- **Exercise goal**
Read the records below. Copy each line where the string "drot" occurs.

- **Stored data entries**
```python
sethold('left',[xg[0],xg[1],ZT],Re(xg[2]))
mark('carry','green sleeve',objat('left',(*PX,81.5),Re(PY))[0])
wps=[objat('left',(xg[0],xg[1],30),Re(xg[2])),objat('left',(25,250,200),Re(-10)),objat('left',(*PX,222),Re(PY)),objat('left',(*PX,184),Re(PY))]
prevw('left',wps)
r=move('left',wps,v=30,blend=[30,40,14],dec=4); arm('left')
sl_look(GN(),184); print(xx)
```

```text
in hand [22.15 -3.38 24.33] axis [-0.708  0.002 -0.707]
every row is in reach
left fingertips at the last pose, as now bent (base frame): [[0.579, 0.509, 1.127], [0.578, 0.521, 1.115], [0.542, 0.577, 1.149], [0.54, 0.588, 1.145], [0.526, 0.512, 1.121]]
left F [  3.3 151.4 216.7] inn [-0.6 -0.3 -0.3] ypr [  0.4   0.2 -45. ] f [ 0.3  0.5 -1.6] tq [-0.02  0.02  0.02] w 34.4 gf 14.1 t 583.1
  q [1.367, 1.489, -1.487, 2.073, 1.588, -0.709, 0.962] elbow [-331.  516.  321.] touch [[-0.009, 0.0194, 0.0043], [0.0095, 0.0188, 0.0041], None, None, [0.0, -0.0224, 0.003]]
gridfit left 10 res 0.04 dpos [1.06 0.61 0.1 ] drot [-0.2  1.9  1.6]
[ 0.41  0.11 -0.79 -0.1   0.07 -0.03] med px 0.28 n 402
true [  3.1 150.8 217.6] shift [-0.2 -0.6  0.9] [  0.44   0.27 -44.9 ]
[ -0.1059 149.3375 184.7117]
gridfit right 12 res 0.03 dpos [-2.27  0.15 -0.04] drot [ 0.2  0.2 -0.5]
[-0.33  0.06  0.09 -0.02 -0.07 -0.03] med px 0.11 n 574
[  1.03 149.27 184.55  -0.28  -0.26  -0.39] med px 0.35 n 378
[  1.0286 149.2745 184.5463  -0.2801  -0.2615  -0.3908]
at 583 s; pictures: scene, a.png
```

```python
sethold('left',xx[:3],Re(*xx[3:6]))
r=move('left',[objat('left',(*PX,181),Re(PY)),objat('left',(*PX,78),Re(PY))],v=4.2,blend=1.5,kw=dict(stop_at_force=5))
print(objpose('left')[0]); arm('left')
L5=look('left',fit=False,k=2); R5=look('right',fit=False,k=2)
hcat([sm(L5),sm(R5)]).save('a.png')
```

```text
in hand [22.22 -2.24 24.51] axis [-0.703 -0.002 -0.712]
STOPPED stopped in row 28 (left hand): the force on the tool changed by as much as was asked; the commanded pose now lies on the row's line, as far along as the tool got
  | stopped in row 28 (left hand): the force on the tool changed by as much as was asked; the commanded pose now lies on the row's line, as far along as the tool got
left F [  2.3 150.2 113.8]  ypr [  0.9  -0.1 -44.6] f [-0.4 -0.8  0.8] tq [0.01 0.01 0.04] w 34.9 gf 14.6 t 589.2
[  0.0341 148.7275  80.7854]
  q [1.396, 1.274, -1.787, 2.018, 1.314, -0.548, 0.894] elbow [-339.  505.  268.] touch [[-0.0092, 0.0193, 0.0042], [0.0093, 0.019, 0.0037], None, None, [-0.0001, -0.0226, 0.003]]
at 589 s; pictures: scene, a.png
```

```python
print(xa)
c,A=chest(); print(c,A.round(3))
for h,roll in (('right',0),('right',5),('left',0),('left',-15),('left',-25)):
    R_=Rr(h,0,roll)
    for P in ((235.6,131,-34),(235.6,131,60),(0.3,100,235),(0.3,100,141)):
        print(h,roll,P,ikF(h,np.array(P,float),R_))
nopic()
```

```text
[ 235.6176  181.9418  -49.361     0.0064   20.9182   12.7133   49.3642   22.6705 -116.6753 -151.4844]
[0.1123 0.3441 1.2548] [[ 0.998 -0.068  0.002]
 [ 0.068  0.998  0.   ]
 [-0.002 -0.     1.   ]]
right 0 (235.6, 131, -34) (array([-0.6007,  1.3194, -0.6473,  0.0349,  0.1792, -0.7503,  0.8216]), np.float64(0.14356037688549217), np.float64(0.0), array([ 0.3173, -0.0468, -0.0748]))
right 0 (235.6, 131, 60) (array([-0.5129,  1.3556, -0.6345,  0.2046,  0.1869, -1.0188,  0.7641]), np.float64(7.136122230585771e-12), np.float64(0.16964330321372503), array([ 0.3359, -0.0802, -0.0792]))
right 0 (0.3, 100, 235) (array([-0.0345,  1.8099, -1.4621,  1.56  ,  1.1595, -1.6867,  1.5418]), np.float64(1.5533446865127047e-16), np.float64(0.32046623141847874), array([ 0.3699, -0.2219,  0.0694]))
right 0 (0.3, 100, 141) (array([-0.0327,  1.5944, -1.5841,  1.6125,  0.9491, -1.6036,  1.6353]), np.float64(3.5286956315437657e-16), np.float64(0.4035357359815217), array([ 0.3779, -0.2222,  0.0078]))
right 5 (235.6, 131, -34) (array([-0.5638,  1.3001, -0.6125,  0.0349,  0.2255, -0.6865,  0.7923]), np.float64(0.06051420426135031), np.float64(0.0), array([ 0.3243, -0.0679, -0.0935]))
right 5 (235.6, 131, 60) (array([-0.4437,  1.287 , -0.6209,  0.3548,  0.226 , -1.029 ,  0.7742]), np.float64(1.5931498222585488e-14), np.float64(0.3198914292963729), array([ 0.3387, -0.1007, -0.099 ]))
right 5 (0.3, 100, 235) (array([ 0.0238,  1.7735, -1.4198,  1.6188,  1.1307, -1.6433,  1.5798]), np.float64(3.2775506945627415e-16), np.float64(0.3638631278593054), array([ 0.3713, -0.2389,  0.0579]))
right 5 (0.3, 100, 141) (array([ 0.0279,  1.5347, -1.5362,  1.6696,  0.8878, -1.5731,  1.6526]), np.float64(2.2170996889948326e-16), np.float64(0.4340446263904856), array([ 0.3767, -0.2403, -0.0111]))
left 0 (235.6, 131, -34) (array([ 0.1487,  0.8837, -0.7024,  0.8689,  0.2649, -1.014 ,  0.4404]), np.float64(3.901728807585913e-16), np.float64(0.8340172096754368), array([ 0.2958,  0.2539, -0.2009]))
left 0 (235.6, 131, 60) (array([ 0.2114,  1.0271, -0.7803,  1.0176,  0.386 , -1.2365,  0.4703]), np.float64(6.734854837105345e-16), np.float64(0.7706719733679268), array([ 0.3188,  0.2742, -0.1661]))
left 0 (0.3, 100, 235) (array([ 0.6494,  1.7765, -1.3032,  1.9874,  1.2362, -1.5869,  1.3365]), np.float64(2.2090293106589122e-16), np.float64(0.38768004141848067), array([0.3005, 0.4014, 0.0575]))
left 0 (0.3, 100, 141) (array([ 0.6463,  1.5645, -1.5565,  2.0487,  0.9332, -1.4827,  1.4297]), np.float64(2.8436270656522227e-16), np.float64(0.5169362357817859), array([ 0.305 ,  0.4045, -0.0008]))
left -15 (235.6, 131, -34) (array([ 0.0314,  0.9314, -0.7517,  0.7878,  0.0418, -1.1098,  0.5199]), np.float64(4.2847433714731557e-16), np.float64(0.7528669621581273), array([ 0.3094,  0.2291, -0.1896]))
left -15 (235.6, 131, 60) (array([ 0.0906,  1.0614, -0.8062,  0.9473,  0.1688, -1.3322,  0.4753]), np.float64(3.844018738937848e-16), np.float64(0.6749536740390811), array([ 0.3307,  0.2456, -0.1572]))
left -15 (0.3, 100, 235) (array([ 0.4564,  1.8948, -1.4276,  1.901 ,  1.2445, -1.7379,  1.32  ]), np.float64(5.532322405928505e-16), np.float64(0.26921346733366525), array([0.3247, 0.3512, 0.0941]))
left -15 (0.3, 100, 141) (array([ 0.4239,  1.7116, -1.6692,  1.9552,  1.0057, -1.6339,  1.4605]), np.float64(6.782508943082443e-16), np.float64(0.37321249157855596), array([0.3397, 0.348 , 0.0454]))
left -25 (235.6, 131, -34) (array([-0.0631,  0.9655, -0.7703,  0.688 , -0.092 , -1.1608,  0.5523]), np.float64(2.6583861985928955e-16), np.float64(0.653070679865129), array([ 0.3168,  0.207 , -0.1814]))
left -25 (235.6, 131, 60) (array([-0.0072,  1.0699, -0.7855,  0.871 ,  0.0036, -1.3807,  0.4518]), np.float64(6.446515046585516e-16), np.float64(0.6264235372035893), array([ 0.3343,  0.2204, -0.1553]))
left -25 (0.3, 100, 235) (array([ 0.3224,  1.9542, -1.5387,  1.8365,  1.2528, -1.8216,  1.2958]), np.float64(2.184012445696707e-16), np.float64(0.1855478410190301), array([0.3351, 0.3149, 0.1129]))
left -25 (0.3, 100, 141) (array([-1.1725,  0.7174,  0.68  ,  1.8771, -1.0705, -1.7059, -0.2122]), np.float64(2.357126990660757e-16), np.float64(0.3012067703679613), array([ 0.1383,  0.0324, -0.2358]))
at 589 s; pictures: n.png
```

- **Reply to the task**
gridfit left 10 res 0.04 dpos [1.06 0.61 0.1 ] drot [-0.2  1.9  1.6]
gridfit right 12 res 0.03 dpos [-2.27  0.15 -0.04] drot [ 0.2  0.2 -0.5]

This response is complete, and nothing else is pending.